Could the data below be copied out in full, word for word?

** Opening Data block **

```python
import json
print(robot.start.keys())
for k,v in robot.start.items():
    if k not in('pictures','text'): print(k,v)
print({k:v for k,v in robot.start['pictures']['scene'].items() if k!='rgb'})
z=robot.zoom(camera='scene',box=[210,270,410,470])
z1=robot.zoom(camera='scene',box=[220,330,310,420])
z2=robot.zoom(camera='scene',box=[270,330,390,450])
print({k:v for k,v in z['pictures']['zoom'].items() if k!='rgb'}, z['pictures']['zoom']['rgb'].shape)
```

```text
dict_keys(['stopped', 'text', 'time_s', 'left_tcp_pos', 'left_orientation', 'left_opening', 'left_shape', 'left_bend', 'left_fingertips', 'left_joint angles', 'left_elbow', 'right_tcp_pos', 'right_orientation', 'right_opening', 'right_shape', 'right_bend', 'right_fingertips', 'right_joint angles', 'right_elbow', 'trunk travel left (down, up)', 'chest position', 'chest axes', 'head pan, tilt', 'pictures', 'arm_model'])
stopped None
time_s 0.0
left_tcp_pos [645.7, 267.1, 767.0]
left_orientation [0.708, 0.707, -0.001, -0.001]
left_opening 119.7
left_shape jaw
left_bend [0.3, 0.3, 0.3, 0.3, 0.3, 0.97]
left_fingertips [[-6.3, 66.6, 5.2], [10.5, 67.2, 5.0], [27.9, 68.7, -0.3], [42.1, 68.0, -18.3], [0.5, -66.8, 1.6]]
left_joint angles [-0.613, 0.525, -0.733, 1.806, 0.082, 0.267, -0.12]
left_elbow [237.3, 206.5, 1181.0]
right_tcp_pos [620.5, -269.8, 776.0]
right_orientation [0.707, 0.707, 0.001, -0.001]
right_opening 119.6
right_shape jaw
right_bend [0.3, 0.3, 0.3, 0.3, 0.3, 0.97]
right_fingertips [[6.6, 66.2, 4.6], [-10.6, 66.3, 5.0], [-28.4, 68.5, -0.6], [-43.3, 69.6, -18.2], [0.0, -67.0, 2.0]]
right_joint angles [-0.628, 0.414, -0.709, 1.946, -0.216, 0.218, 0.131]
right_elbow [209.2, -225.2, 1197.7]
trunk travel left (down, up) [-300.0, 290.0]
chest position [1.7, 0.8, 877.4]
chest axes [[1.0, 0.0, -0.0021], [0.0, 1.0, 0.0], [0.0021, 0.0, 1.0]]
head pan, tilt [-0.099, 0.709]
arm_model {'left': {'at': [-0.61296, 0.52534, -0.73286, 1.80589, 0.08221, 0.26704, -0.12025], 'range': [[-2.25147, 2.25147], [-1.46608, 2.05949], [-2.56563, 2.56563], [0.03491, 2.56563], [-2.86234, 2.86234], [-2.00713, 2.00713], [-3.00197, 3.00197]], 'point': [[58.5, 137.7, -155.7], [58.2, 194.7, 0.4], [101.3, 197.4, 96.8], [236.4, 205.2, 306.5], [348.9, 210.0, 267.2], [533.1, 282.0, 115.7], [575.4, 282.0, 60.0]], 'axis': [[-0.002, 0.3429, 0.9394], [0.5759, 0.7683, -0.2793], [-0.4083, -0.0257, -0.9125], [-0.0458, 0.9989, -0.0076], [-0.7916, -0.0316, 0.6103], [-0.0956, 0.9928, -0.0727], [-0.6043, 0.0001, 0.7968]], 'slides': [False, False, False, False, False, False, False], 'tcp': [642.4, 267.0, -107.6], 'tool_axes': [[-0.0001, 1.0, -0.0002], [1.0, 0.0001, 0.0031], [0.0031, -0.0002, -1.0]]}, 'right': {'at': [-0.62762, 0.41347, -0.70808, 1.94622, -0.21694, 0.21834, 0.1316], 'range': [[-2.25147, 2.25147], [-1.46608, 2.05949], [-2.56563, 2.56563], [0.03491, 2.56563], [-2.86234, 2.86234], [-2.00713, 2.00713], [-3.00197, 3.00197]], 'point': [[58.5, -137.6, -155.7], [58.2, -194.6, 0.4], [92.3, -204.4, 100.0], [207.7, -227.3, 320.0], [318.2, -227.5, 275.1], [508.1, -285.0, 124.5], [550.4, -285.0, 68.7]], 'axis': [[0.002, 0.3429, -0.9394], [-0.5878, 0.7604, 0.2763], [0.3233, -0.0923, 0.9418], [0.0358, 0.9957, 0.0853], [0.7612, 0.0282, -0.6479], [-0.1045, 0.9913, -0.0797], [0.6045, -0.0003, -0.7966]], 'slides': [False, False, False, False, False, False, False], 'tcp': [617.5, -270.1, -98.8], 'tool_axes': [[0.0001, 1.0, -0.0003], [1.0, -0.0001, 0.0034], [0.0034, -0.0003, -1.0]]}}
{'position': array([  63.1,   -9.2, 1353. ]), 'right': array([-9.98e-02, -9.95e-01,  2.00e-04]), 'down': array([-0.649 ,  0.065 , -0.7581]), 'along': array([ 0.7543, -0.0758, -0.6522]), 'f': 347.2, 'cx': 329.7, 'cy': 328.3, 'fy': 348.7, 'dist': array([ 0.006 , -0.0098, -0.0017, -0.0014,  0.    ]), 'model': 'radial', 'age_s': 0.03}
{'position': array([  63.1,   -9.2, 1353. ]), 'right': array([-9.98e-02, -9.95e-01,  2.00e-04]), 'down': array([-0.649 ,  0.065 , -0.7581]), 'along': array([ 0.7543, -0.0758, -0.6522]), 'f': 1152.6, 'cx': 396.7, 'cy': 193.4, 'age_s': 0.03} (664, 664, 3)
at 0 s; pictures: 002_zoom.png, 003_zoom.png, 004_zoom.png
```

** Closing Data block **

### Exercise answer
```python
import json
print(robot.start.keys())
for k,v in robot.start.items():
    if k not in('pictures','text'): print(k,v)
print({k:v for k,v in robot.start['pictures']['scene'].items() if k!='rgb'})
z=robot.zoom(camera='scene',box=[210,270,410,470])
z1=robot.zoom(camera='scene',box=[220,330,310,420])
z2=robot.zoom(camera='scene',box=[270,330,390,450])
print({k:v for k,v in z['pictures']['zoom'].items() if k!='rgb'}, z['pictures']['zoom']['rgb'].shape)
```

```text
dict_keys(['stopped', 'text', 'time_s', 'left_tcp_pos', 'left_orientation', 'left_opening', 'left_shape', 'left_bend', 'left_fingertips', 'left_joint angles', 'left_elbow', 'right_tcp_pos', 'right_orientation', 'right_opening', 'right_shape', 'right_bend', 'right_fingertips', 'right_joint angles', 'right_elbow', 'trunk travel left (down, up)', 'chest position', 'chest axes', 'head pan, tilt', 'pictures', 'arm_model'])
stopped None
time_s 0.0
left_tcp_pos [645.7, 267.1, 767.0]
left_orientation [0.708, 0.707, -0.001, -0.001]
left_opening 119.7
left_shape jaw
left_bend [0.3, 0.3, 0.3, 0.3, 0.3, 0.97]
left_fingertips [[-6.3, 66.6, 5.2], [10.5, 67.2, 5.0], [27.9, 68.7, -0.3], [42.1, 68.0, -18.3], [0.5, -66.8, 1.6]]
left_joint angles [-0.613, 0.525, -0.733, 1.806, 0.082, 0.267, -0.12]
left_elbow [237.3, 206.5, 1181.0]
right_tcp_pos [620.5, -269.8, 776.0]
right_orientation [0.707, 0.707, 0.001, -0.001]
right_opening 119.6
right_shape jaw
right_bend [0.3, 0.3, 0.3, 0.3, 0.3, 0.97]
right_fingertips [[6.6, 66.2, 4.6], [-10.6, 66.3, 5.0], [-28.4, 68.5, -0.6], [-43.3, 69.6, -18.2], [0.0, -67.0, 2.0]]
right_joint angles [-0.628, 0.414, -0.709, 1.946, -0.216, 0.218, 0.131]
right_elbow [209.2, -225.2, 1197.7]
trunk travel left (down, up) [-300.0, 290.0]
chest position [1.7, 0.8, 877.4]
chest axes [[1.0, 0.0, -0.0021], [0.0, 1.0, 0.0], [0.0021, 0.0, 1.0]]
head pan, tilt [-0.099, 0.709]
arm_model {'left': {'at': [-0.61296, 0.52534, -0.73286, 1.80589, 0.08221, 0.26704, -0.12025], 'range': [[-2.25147, 2.25147], [-1.46608, 2.05949], [-2.56563, 2.56563], [0.03491, 2.56563], [-2.86234, 2.86234], [-2.00713, 2.00713], [-3.00197, 3.00197]], 'point': [[58.5, 137.7, -155.7], [58.2, 194.7, 0.4], [101.3, 197.4, 96.8], [236.4, 205.2, 306.5], [348.9, 210.0, 267.2], [533.1, 282.0, 115.7], [575.4, 282.0, 60.0]], 'axis': [[-0.002, 0.3429, 0.9394], [0.5759, 0.7683, -0.2793], [-0.4083, -0.0257, -0.9125], [-0.0458, 0.9989, -0.0076], [-0.7916, -0.0316, 0.6103], [-0.0956, 0.9928, -0.0727], [-0.6043, 0.0001, 0.7968]], 'slides': [False, False, False, False, False, False, False], 'tcp': [642.4, 267.0, -107.6], 'tool_axes': [[-0.0001, 1.0, -0.0002], [1.0, 0.0001, 0.0031], [0.0031, -0.0002, -1.0]]}, 'right': {'at': [-0.62762, 0.41347, -0.70808, 1.94622, -0.21694, 0.21834, 0.1316], 'range': [[-2.25147, 2.25147], [-1.46608, 2.05949], [-2.56563, 2.56563], [0.03491, 2.56563], [-2.86234, 2.86234], [-2.00713, 2.00713], [-3.00197, 3.00197]], 'point': [[58.5, -137.6, -155.7], [58.2, -194.6, 0.4], [92.3, -204.4, 100.0], [207.7, -227.3, 320.0], [318.2, -227.5, 275.1], [508.1, -285.0, 124.5], [550.4, -285.0, 68.7]], 'axis': [[0.002, 0.3429, -0.9394], [-0.5878, 0.7604, 0.2763], [0.3233, -0.0923, 0.9418], [0.0358, 0.9957, 0.0853], [0.7612, 0.0282, -0.6479], [-0.1045, 0.9913, -0.0797], [0.6045, -0.0003, -0.7966]], 'slides': [False, False, False, False, False, False, False], 'tcp': [617.5, -270.1, -98.8], 'tool_axes': [[0.0001, 1.0, -0.0003], [1.0, -0.0001, 0.0034], [0.0034, -0.0003, -1.0]]}}
{'position': array([  63.1,   -9.2, 1353. ]), 'right': array([-9.98e-02, -9.95e-01,  2.00e-04]), 'down': array([-0.649 ,  0.065 , -0.7581]), 'along': array([ 0.7543, -0.0758, -0.6522]), 'f': 347.2, 'cx': 329.7, 'cy': 328.3, 'fy': 348.7, 'dist': array([ 0.006 , -0.0098, -0.0017, -0.0014,  0.    ]), 'model': 'radial', 'age_s': 0.03}
{'position': array([  63.1,   -9.2, 1353. ]), 'right': array([-9.98e-02, -9.95e-01,  2.00e-04]), 'down': array([-0.649 ,  0.065 , -0.7581]), 'along': array([ 0.7543, -0.0758, -0.6522]), 'f': 1152.6, 'cx': 396.7, 'cy': 193.4, 'age_s': 0.03} (664, 664, 3)
at 0 s; pictures: 002_zoom.png, 003_zoom.png, 004_zoom.png
```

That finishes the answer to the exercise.